If you have made a substitution in either normal mode :s/A/B/g
(the current line) or visual mode :'<,>'s/A/B/g
(lines included in the current selection) and you want to repeat that last substitution, you can:
Move to another line (normal mode) and simply press &
, or if you like, :
-&
-<CR>
(looks like :&
), to affect the current line without highlighting, or
Highlight a range (visual mode) and press :
-&
-<CR>
(looks like :'<,'>&
) to affect the range of lines in the selection.

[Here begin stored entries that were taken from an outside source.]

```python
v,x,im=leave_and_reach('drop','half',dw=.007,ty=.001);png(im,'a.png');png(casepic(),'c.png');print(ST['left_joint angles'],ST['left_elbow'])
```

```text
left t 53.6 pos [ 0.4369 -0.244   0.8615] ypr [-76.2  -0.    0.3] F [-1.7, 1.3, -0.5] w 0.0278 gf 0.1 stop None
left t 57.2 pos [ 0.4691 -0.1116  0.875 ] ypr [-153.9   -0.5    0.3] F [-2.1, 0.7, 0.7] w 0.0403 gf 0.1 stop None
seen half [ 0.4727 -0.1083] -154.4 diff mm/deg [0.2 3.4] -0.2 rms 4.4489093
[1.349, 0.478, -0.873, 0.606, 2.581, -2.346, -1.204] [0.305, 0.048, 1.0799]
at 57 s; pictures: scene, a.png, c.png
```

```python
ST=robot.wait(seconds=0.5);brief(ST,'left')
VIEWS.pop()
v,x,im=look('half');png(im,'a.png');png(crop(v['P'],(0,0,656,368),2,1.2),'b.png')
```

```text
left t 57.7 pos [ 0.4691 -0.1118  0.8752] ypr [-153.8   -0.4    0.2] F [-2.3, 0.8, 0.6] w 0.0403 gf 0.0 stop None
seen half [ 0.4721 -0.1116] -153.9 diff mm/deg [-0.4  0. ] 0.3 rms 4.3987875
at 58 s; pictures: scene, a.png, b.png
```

With my limited knowledge of Vim, this solves several problems. For one, the last visual substitution :'<,'>s/A/B/g
is available as the last command (:
-<UP>
) from both normal and visual mode, but always produces an error from normal mode. (It still refers to the last selection from visual mode - not to the empty selection at the cursor like I assumed - and my example substitution exhausts every match in one pass.) Meanwhile, the last normal mode substitution starts with :s
, not :'<,'>s
, so you would need to modify it to use in visual mode. Finally, &
is available directly from normal mode and so it accepts repetitions and other alternatives to selections, like 2&
for the next two lines, and as user ruohola said, g&
for the entire file.
In both versions, pressing :
then &
works as if you had pressed :
and then retyped s/A/B/
, so the mode you were in last time is irrelevant and only the current cursor line or selection determines the line(s) to be affected. (Note that the trailing flags like g
are cleared too, but come next in this syntax too, as in :&g
/: '<,'>&g
. This is a mixed blessing in my opinion, as you can/must re-specify flags here, and standalone &
doesn't seem to take flags at all. I must be missing something.)
I welcome suggestions and corrections. Most of this comes from experimentation just now so I'm sure there's a lot more to it, but hopefully it helps anyway.